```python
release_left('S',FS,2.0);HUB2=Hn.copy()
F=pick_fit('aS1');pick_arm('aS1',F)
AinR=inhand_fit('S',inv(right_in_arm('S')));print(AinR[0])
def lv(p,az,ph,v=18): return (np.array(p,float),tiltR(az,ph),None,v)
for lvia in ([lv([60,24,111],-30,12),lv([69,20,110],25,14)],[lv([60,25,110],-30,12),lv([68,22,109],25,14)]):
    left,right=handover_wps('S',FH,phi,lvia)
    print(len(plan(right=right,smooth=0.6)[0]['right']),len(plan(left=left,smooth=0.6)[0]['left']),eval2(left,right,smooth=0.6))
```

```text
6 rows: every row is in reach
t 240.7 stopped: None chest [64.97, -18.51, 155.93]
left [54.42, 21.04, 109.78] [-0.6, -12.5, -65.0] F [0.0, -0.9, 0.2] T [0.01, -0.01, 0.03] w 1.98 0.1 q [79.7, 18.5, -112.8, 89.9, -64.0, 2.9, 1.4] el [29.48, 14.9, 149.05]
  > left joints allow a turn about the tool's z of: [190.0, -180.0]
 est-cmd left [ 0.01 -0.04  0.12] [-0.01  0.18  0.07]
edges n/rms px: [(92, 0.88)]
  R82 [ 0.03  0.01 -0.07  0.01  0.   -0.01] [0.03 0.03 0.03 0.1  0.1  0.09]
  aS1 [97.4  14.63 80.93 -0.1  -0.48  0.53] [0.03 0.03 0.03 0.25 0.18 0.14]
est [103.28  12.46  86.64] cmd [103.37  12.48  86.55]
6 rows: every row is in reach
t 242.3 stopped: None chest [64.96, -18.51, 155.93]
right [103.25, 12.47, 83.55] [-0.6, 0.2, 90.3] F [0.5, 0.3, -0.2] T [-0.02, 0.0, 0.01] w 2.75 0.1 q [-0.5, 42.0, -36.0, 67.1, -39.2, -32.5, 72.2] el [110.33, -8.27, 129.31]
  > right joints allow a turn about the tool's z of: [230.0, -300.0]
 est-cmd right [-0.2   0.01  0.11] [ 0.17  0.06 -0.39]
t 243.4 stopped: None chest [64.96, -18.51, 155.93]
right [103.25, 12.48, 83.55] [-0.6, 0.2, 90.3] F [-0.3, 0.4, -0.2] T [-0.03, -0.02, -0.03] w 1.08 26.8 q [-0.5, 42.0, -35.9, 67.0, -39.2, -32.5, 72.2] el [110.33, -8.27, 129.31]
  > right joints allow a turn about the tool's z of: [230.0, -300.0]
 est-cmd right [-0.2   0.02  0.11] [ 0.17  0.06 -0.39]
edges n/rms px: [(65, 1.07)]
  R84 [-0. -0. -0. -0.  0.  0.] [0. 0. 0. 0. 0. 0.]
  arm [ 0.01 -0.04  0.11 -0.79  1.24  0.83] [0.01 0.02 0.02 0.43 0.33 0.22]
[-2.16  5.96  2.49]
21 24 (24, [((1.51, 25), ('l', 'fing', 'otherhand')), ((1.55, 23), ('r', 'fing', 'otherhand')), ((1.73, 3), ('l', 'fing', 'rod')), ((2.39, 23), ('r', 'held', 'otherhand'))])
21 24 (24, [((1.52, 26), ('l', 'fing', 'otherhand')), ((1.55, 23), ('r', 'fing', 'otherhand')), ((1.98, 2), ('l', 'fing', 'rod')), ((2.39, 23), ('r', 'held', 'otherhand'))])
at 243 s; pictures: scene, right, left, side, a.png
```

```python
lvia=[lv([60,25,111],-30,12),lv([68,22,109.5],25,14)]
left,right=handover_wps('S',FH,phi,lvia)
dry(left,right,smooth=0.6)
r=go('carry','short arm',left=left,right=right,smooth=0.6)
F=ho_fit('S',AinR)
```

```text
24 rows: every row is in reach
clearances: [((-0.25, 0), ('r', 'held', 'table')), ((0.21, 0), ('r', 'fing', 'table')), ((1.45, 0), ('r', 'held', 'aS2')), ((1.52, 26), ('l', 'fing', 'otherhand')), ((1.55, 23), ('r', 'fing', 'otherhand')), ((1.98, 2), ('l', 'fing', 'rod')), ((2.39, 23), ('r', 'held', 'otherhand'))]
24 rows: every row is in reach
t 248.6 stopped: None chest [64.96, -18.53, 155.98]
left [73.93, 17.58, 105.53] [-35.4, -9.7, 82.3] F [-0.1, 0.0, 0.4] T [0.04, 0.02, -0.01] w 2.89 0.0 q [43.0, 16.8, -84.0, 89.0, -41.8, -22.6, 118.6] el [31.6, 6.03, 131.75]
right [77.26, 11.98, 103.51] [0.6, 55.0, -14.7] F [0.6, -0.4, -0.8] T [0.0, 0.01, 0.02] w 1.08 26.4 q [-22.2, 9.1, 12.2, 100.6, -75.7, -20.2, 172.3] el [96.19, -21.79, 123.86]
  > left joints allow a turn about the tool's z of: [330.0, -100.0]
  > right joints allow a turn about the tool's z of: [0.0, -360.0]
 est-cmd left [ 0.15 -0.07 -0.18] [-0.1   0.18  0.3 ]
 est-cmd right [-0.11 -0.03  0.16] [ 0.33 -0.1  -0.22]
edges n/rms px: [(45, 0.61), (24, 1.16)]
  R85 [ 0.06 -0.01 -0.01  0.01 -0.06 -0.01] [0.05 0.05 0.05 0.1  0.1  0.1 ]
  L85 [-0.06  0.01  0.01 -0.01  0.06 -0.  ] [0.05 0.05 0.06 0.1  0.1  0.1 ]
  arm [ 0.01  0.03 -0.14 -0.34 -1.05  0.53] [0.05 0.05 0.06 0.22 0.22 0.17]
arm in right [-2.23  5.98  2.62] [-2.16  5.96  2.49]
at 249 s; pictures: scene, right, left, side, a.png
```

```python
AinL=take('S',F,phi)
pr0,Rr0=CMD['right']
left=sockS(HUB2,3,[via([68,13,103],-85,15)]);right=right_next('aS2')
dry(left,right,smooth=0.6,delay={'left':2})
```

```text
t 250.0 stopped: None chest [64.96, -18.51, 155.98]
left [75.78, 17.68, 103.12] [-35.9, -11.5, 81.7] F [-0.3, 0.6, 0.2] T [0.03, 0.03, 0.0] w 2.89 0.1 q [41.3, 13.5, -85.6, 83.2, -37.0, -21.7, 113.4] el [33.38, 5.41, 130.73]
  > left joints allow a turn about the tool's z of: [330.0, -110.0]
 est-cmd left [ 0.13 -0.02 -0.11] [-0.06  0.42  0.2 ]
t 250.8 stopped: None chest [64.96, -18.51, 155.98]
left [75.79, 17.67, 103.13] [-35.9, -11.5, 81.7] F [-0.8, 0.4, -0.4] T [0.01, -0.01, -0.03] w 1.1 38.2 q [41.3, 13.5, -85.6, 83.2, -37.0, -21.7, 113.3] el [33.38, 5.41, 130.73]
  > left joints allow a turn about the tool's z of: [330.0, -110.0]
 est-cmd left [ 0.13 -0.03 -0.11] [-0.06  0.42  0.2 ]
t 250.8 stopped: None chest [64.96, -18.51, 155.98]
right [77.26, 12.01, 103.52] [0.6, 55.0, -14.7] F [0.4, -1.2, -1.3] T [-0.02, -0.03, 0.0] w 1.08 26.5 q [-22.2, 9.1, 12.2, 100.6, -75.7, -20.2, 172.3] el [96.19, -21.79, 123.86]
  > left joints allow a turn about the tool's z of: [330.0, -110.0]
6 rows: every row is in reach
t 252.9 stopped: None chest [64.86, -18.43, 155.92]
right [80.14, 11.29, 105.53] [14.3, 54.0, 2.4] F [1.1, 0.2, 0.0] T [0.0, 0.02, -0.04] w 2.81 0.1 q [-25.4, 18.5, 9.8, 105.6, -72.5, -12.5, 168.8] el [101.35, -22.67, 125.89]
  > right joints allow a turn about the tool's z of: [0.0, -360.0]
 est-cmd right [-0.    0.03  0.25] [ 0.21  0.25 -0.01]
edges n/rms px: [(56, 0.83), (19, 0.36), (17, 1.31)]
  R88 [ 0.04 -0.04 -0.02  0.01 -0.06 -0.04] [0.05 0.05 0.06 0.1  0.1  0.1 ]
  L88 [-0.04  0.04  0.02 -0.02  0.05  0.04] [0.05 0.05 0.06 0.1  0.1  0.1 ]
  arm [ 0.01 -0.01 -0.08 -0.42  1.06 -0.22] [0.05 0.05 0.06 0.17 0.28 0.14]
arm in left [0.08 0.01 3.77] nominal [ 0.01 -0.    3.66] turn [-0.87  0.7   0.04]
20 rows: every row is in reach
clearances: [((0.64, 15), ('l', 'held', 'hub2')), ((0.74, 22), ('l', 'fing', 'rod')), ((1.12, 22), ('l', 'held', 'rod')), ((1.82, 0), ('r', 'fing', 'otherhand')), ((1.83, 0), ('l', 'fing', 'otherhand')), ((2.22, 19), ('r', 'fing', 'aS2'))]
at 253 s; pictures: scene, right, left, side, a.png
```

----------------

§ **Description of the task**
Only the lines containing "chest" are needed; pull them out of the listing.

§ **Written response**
t 240.7 stopped: None chest [64.97, -18.51, 155.93]
t 242.3 stopped: None chest [64.96, -18.51, 155.93]
t 243.4 stopped: None chest [64.96, -18.51, 155.93]
t 248.6 stopped: None chest [64.96, -18.53, 155.98]
t 250.0 stopped: None chest [64.96, -18.51, 155.98]
t 250.8 stopped: None chest [64.96, -18.51, 155.98]
t 250.8 stopped: None chest [64.96, -18.51, 155.98]
t 252.9 stopped: None chest [64.86, -18.43, 155.92]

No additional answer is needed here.